Quinn leads product and engineering at Papilio. At Flatly he built the payment orchestration layer that processes rent across GoCardless, Stripe, and Akahu — and spent too long being the person founders came to when something broke. Papilio exists so that never has to be anyone's job again.
We got tired of watching founders
wait on developers for things
that should just work.
Papilio is built by the team behind Flatly — a New Zealand proptech that processes real rent payments across GoCardless, Stripe, and Akahu. We built the payment infrastructure once. Then we decided to make it available to every SaaS team that shouldn't have to build it themselves.
Most payments infrastructure is built for developers, by developers. That's fine — someone has to build it. But it means the person actually running the business is completely locked out. They can't ask a question without filing a ticket. They can't fix anything without a pull request. They find out about failed payments from their customers, not their system.
We know this because we lived it at Flatly. We built open banking rails, direct debit mandates, GoCardless and Stripe integrations, payment retry logic, Xero exports — the full stack. And the whole time, the non-technical people in the business couldn't touch any of it. Every question about a payment came to us. Every change went through us. It was the wrong way to build it.

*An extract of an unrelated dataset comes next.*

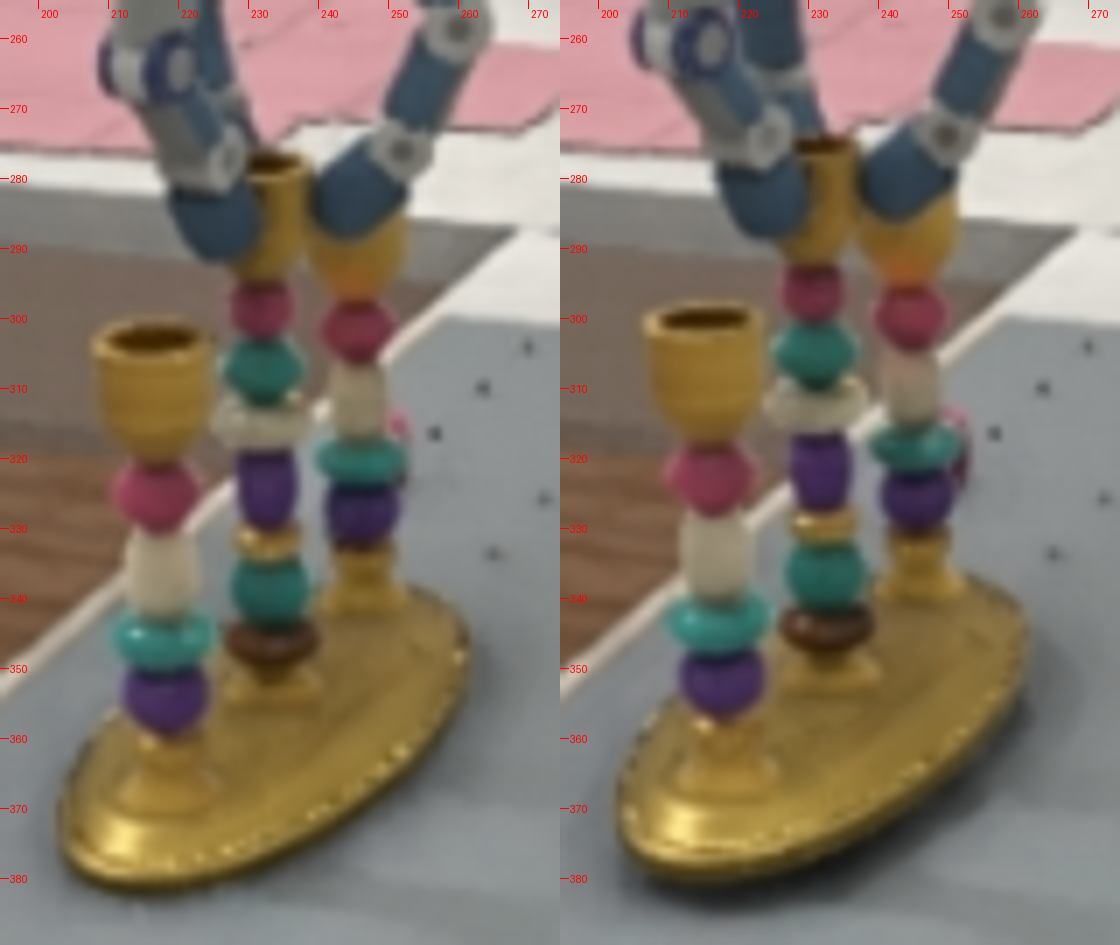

Papilio is what we wish had existed. Infrastructure that a developer can be proud of architecturally, and that a founder can actually use. The same system, accessible to everyone on the team.
Four co-founders.
One shared problem.
All four of us have worked on the payment and infrastructure problems Papilio solves. This isn't a side project.

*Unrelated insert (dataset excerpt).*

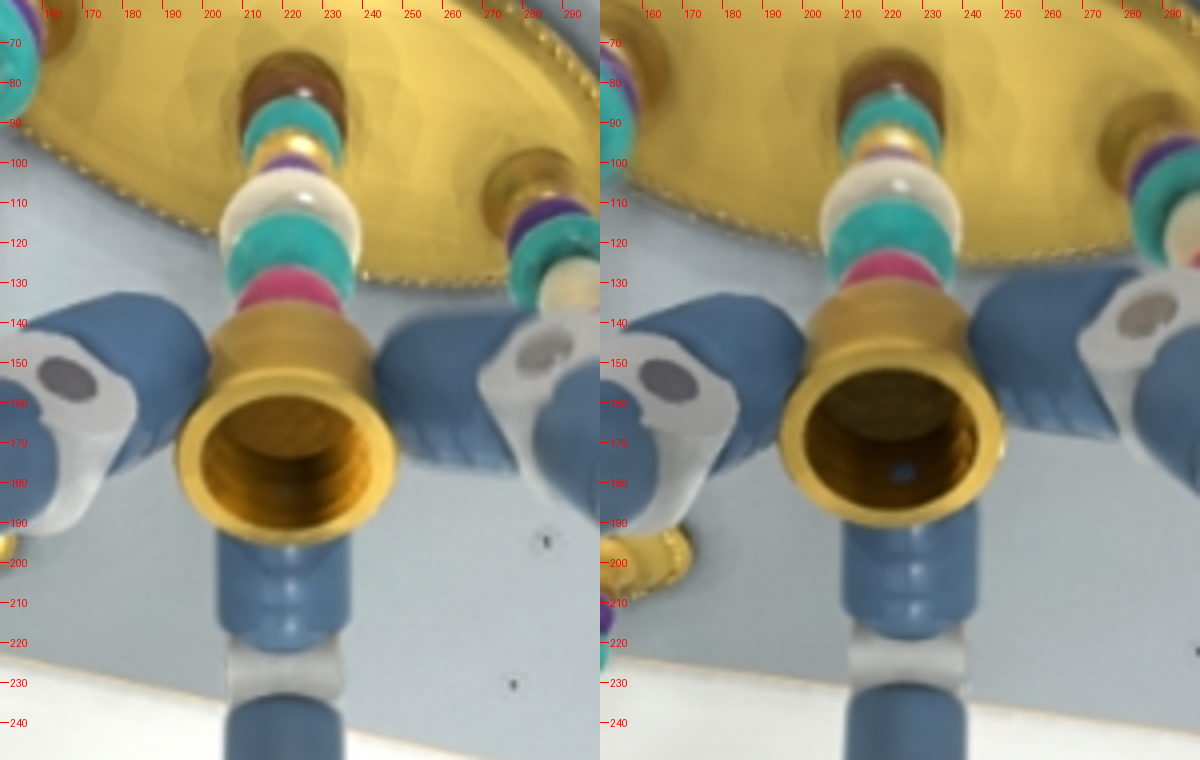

Veerain architected the infrastructure that makes Papilio work — the config runtime, the flow execution engine, the MCP server, the Lambda layer. He believes the best infrastructure is invisible: you configure it once and stop thinking about it.

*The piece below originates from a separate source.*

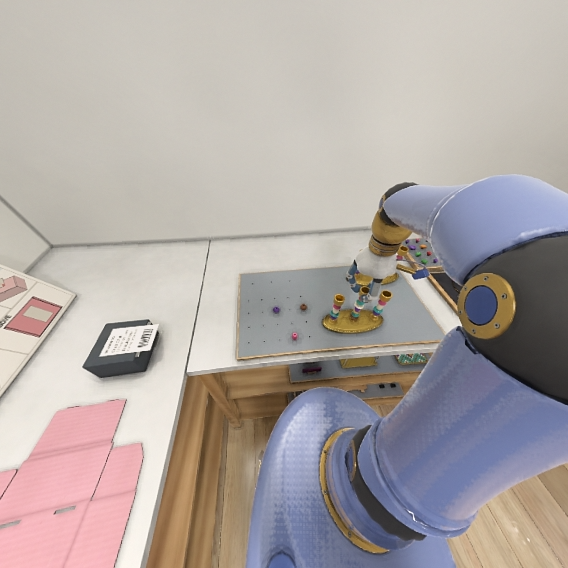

Tawanda shapes how Papilio feels to use. His bar is simple: if a non-technical founder can't understand what's happening within ten seconds, it's not done yet. He's the reason the product feels as good as it works.
Thomas brings the financial and commercial rigour that a payments company needs. He understands the problems Papilio solves from the other side of the ledger — which keeps the product honest about what actually matters to the businesses using it.
We didn't learn payments building Papilio.
We learned them building Flatly.
Flatly is a New Zealand proptech that handles rent collection, landlord disbursements, and property payment management for flatmates across New Zealand. The payment infrastructure underneath it — GoCardless mandates, Stripe Connect, Akahu open banking, Xero exports, retry logic, state machines — is what became Papilio.